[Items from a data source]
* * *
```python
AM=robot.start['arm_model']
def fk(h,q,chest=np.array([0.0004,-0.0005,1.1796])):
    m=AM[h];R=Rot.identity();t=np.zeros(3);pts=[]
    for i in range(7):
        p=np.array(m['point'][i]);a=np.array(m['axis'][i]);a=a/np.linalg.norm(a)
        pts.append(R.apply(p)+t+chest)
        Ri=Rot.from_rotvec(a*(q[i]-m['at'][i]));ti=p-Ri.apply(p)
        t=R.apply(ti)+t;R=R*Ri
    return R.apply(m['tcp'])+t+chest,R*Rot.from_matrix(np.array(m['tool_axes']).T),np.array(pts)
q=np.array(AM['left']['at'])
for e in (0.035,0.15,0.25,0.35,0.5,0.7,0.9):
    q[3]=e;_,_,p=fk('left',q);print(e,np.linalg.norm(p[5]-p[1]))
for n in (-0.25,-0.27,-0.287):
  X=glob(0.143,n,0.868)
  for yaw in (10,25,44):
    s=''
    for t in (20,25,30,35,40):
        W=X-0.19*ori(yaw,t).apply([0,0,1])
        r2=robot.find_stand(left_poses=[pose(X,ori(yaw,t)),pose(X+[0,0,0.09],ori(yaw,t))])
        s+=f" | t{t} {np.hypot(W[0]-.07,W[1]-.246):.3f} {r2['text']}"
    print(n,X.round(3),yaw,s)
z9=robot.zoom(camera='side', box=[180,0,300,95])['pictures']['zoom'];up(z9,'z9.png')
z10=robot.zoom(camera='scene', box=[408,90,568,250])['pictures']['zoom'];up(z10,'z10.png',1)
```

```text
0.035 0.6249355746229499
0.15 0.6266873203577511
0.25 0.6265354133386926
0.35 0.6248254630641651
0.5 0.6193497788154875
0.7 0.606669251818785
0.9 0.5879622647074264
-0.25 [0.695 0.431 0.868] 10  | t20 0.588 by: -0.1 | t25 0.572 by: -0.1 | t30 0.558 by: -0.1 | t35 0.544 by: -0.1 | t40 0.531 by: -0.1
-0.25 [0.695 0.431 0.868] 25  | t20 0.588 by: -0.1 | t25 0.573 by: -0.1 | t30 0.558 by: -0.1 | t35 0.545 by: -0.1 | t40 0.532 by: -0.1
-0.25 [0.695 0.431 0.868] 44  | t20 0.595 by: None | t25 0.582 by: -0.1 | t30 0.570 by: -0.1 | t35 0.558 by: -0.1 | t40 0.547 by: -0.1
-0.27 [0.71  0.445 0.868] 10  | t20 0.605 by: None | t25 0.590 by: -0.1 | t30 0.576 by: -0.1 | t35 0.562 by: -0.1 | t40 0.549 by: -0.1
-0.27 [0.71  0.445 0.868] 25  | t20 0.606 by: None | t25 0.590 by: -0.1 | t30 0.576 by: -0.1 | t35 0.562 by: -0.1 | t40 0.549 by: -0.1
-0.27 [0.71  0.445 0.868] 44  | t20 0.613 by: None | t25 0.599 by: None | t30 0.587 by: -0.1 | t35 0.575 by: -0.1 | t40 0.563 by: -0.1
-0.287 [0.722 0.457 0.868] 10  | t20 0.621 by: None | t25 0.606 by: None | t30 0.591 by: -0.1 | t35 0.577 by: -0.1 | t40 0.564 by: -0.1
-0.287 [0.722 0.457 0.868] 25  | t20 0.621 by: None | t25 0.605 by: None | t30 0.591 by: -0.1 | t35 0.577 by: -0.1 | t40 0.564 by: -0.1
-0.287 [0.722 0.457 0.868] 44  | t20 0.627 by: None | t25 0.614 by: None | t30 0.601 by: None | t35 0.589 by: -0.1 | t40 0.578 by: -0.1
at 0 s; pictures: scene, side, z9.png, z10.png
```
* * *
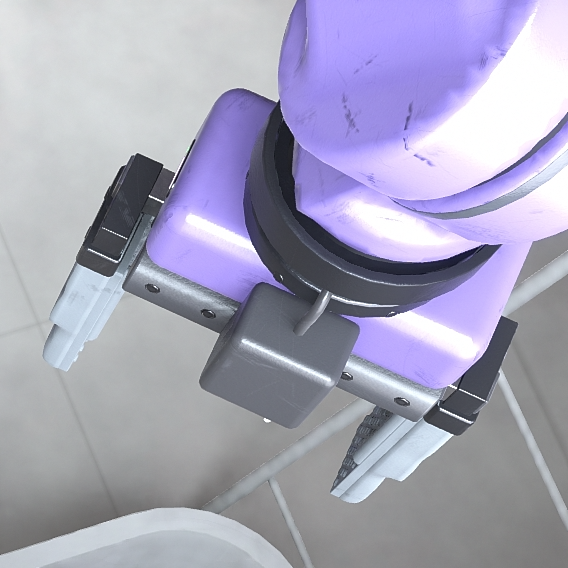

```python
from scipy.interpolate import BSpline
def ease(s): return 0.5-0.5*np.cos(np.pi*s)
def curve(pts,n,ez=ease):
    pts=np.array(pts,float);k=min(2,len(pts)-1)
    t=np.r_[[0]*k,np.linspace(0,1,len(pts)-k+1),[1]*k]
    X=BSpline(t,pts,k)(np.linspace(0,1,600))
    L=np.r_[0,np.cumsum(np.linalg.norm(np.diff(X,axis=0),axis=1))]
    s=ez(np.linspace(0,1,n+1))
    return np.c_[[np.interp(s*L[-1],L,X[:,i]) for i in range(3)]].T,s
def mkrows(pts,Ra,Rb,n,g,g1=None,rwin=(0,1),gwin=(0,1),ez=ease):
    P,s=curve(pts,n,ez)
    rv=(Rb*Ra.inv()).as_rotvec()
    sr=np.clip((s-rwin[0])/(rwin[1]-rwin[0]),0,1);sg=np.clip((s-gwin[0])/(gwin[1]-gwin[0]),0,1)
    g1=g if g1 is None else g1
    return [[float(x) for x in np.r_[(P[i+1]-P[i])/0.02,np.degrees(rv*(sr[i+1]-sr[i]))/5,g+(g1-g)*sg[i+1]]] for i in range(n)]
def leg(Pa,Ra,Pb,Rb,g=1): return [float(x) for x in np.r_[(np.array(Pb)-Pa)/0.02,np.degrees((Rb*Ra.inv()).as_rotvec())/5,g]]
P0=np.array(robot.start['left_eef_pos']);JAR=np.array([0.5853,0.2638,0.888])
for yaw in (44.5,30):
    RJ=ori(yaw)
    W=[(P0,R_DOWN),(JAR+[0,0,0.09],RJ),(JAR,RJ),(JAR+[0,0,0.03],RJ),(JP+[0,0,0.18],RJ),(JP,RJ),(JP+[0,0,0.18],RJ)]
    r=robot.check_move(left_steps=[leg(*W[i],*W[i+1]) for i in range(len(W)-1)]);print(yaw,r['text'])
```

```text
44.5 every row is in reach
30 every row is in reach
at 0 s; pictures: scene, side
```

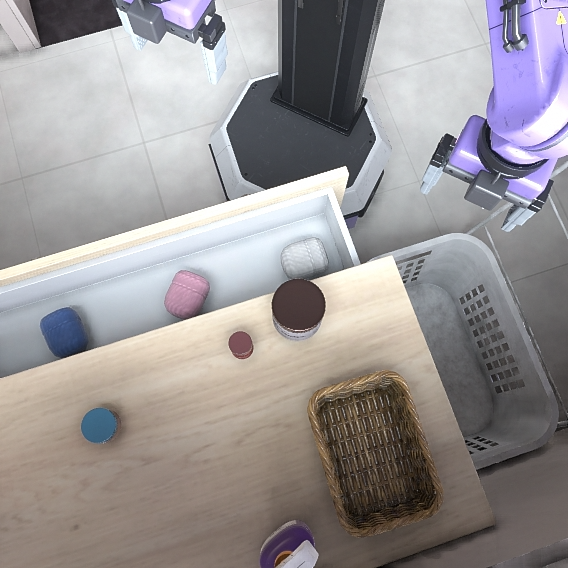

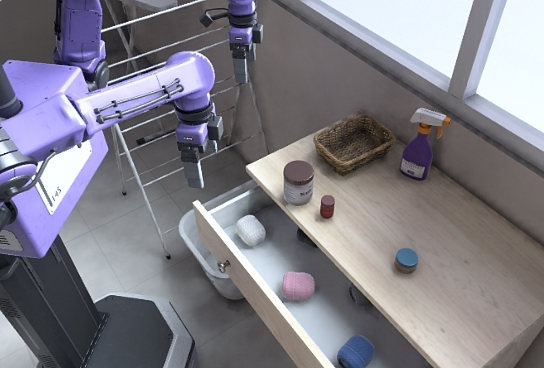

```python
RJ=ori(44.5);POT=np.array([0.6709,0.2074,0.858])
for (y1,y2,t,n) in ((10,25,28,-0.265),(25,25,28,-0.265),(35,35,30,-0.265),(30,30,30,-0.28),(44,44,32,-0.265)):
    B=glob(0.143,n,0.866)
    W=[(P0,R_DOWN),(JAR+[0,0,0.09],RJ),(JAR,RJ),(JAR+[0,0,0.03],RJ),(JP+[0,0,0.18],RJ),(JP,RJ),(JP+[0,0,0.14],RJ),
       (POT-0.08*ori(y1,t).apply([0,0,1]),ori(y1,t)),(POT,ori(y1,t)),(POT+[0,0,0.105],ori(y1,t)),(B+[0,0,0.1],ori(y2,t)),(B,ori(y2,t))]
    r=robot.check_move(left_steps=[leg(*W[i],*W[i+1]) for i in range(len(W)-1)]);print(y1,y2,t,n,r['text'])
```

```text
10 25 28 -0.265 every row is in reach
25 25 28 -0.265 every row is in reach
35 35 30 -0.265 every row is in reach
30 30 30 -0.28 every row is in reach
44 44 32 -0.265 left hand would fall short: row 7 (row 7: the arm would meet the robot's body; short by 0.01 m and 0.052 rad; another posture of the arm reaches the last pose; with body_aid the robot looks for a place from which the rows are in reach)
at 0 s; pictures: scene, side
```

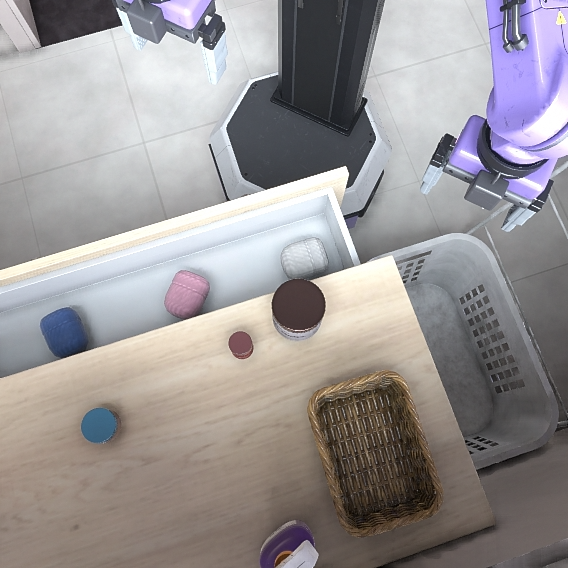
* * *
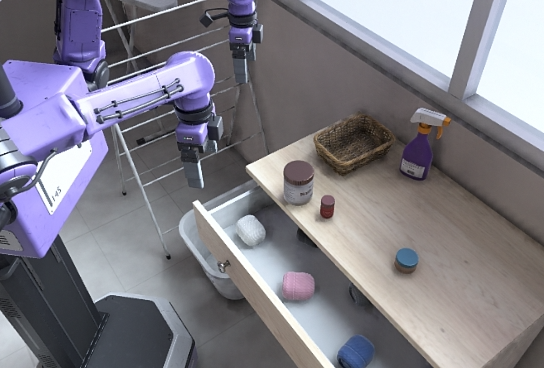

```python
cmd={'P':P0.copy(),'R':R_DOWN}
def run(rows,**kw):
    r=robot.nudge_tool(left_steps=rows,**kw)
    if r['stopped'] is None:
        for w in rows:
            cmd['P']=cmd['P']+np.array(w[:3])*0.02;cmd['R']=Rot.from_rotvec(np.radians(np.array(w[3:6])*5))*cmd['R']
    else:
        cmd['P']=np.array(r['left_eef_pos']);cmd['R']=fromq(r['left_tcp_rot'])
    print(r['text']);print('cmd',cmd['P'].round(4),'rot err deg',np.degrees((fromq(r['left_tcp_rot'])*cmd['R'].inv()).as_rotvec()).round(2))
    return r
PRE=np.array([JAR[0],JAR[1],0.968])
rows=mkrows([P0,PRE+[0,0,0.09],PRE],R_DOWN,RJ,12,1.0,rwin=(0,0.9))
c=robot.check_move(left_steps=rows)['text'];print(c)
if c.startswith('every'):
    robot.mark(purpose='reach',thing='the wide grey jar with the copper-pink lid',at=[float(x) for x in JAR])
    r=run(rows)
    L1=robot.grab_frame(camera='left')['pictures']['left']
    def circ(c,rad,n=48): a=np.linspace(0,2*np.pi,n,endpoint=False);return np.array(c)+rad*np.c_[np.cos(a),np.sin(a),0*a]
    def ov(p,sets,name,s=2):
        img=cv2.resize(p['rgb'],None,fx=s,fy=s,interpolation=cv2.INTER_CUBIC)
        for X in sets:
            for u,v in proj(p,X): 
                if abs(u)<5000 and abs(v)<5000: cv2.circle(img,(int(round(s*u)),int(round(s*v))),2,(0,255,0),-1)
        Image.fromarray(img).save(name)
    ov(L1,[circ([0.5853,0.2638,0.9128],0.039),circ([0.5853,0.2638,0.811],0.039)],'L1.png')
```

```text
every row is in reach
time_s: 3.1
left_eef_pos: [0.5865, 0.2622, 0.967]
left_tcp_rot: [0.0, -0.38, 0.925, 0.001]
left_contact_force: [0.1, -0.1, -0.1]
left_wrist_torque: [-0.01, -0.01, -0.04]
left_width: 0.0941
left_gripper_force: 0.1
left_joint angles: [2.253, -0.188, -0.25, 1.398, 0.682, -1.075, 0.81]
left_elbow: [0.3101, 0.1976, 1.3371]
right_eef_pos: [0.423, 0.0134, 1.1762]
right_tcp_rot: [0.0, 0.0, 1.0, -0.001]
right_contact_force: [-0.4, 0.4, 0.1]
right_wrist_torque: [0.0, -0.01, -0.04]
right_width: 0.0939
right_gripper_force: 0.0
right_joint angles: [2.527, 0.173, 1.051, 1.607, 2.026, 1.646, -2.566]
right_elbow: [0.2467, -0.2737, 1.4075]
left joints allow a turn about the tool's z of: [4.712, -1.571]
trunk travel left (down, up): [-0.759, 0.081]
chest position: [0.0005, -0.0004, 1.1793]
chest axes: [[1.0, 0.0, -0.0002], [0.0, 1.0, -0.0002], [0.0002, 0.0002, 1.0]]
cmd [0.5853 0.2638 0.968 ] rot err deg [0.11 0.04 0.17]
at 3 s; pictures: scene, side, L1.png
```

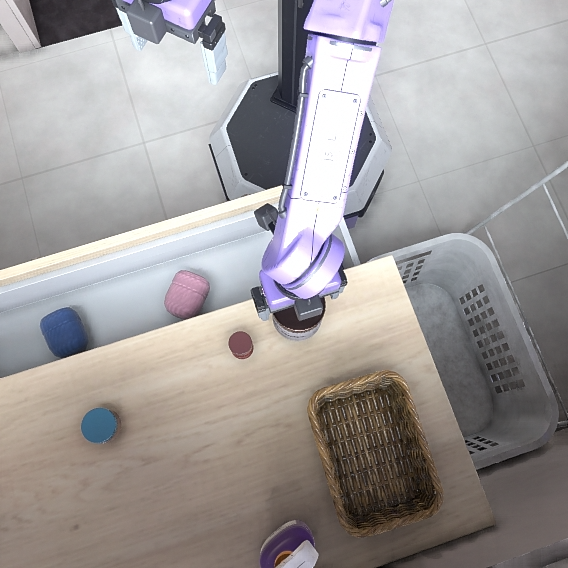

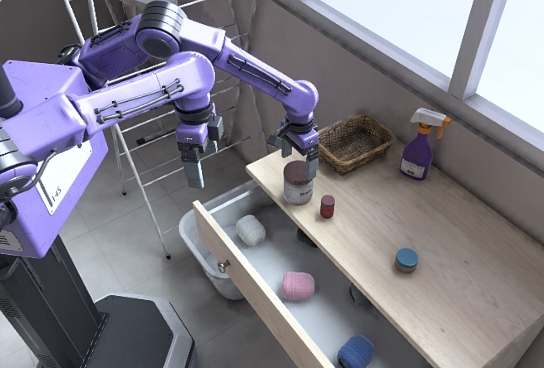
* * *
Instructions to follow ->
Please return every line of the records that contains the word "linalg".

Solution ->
        p=np.array(m['point'][i]);a=np.array(m['axis'][i]);a=a/np.linalg.norm(a)
    q[3]=e;_,_,p=fk('left',q);print(e,np.linalg.norm(p[5]-p[1]))
    L=np.r_[0,np.cumsum(np.linalg.norm(np.diff(X,axis=0),axis=1))]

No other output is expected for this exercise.